Dionisi: "Pensiamo solo a noi". Il Monza va a Salerno e lascia a casa otto giocatori

Alessio Dionisi, tecnico dell'Empoli

Boateng, Bellusci e altri sei sono stati puniti per la "gita" al casinò di Lugano. Si sono scusati con la società ma non è bastato

EMPOLI. "Sappiamo che siamo vicini a un grande sogno. Ma pensiamo partita dopo partita. Conosciamo la classifica, sappiamo che mancano sempre meno partite, ma non pensiamo al risultato degli altri. Domani non penserò a cosa fa la Salernitana, come non ci ho pensato la partita prima. Domani non sarà la partita decisiva. Sarà determinate per il nostro percorso, ma non sarà decisiva per il campionato". Così Alessio Dionisi, tecnico dell'Empoli, in conferenza stampa alla vigilia della gara ad Ascoli in programma domani, 1° maggio. "Affrontiamo una squadra in salute, che sta bene e che ha giocatori bravi - ha aggiunto Dionisi - All'andata ci hanno messo in difficoltà, e ora sono in un momento buono. Noi dobbiamo pensare alla partita che vogliamo fare. Ormai tutte le squadre hanno un obiettivo: te la giochi partita dopo partita, dal primo all'ultimo minuto. Rispetto alla gara con il Chievo dobbiamo essere più bravi a pensare solo alla partita e a noi, senza pensare alle pressioni e ai risultati sugli altri campi".

Ma i risultati delle altre pretendenti alla promozione conteranno eccome, a cominciare dal risultato della sfida tra Salernitana (terza) e Monza (quarta). Gli azzurri avrebbero tutto l'interesse a una vittoria dei brianzoli, che però arrivano alla partita forse più importante della loro stagione nel peggiore momento. Gli otto calciatori finiti nella bufera per la trasferta non autorizzata al casinò di Lugano non saranno a disposizione di Brocchi per la sfida di domani all'Arechi. Si tratta di Anastasio, Armellino, Barillà, Bellusci, Bettella, Boateng, Donati e Gytkjaer.
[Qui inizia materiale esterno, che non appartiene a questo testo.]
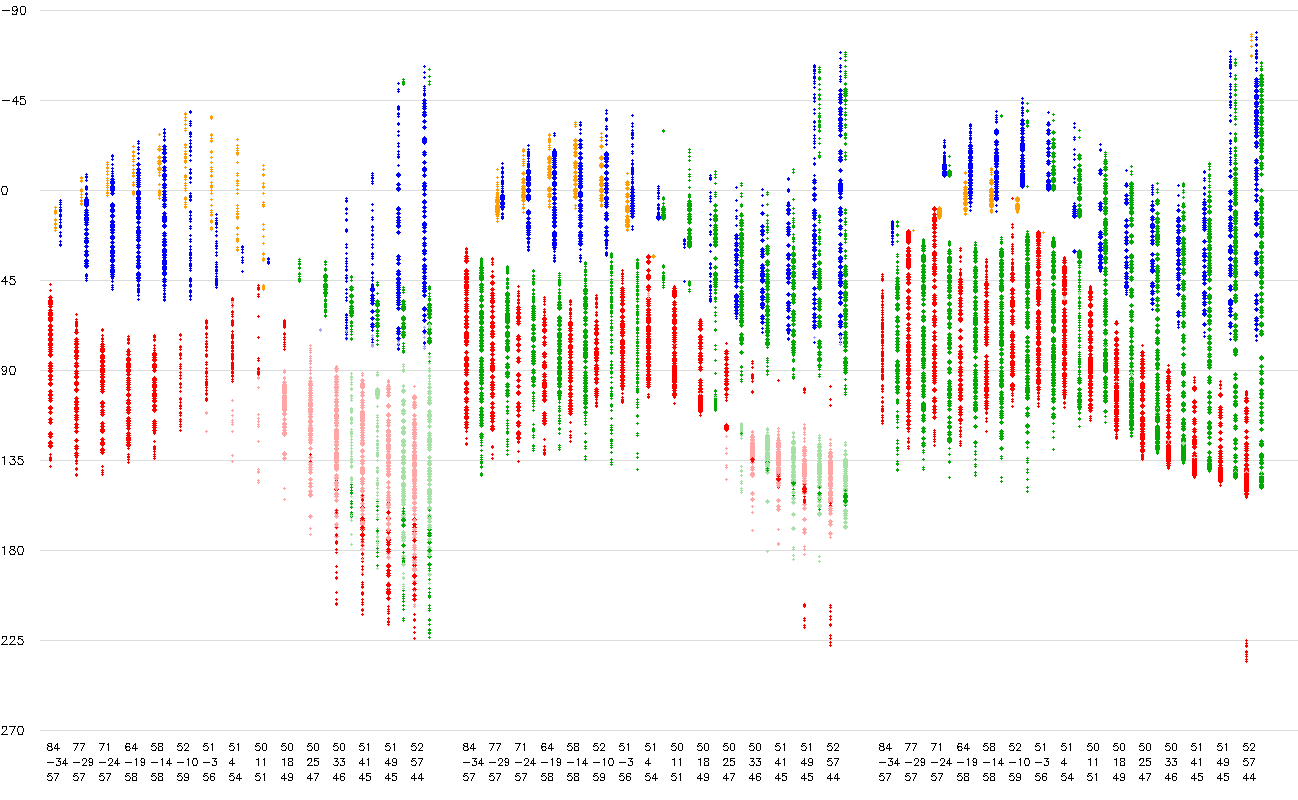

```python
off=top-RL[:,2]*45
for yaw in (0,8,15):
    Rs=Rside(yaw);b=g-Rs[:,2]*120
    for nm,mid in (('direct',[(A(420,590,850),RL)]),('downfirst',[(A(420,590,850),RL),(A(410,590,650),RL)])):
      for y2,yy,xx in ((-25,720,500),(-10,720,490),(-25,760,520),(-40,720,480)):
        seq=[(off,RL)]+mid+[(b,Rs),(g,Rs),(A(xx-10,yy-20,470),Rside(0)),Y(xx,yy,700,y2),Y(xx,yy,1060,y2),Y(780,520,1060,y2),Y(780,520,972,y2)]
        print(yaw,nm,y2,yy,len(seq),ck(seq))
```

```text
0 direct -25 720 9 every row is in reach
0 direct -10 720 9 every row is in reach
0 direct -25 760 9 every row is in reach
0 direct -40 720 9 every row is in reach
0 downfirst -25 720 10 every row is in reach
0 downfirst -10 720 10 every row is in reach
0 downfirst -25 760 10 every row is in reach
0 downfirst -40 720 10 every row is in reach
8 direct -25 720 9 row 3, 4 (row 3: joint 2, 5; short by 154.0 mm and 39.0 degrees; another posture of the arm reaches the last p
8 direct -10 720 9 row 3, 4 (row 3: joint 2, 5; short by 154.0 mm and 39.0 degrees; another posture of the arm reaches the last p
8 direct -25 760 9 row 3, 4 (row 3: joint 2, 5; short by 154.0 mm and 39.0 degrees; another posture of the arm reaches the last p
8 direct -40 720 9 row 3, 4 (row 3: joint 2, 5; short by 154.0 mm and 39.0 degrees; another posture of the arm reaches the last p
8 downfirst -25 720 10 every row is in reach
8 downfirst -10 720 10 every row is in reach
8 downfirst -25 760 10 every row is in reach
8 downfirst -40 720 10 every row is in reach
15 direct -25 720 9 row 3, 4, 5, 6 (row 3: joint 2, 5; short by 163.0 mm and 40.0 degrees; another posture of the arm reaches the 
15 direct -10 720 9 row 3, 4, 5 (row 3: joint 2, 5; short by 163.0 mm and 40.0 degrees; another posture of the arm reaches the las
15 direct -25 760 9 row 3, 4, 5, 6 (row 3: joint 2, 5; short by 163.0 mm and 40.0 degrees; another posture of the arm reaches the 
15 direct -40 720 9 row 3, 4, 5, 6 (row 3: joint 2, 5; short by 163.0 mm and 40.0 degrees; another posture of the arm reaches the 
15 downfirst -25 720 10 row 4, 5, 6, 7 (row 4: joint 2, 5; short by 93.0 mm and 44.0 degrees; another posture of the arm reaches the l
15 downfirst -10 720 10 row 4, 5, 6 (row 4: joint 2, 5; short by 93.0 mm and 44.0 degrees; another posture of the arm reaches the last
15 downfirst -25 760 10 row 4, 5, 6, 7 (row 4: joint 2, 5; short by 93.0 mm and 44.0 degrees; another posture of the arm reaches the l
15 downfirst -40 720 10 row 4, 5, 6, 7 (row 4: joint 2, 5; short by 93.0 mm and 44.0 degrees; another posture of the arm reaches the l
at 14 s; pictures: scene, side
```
E' lo stesso club a comunicarlo, specificando però che si tratta di una scelta tecnica. "Le Ats Brianza e Milano hanno disposto l'isolamento attivo degli 8 calciatori, peraltro tutti negativi al tampone, di cui la stampa ha scritto - si legge in una nota - Per conseguenza, essi ben potrebbero prender parte alla partita Salernitana-Monza dell'1 maggio 2021, ma così non sarà per esclusivi motivi tecnici, dovuti a deficit di preparazione atletica, non avendo avuto la possibilità di allenarsi a partire dal 27 aprile". Questi, dunque, i giocatori convocati da Brocchi: Barberis, D'Errico, Sommariva, Frattesi, Scaglia, Di Gregorio, Scozzarella, Ricci, Colpani, Paletta, Carlos Augusto, Sampirisi, Balotelli, Mota Carvalho, Saio, Rubbi, Diaw, Magli, Robbiati, D'Alessandro, Pirola.

Oggi gli otto in punizione si sono scusati, ma le scuse non sono bastate. "Ci dispiace immensamente di non poter far parte della partita - hanno scritto - ma siamo convinti che i nostri compagni daranno il massimo come sempre è stato fatto da ogni singolo tesserato del Monza. Si è trattato di una ragazzata e la nostra speranza è che sia presa come tale. Onestamente non credevamo di commettere niente che potesse andare a danneggiare i tifosi, la società, lo staff tecnico e i nostri compagni. Ognuno di noi purtroppo ha sottovalutato le implicazioni, altrimenti avremmo senz'altro preso in considerazione un altro modo per passare un paio di ore di svago pomeridiano. Lotteremo insieme come sempre abbiamo fatto".

Tornando all'Empoli, l'Agenzie delle entrate è pronta alla valutazione economica dello stadio Castellani in vista della sua previsione di cessione da parte del Comune. Lo fa sapere l'amministrazione municipale in una nota, spiegando che "l'ente ha gi ricevuto dall'Agenzia delle Entrate un preventivo per la valutazione per cui occorreranno circa 12 mila euro. Un tecnico geometra incaricato dal Comune sta svolgendo numerosi rilievi dentro alle strutture del 'Castellani' e all'esterno". Terminato l'aggiornamento dell'accatastamento, conclude il Comune, sarà dato ufficialmente incarico all'Agenzia delle entrate di svolgere la valutazione economica e, una volta dato un valore all'immobile, potrà essere inserito ufficialmente nel piano delle alienazioni.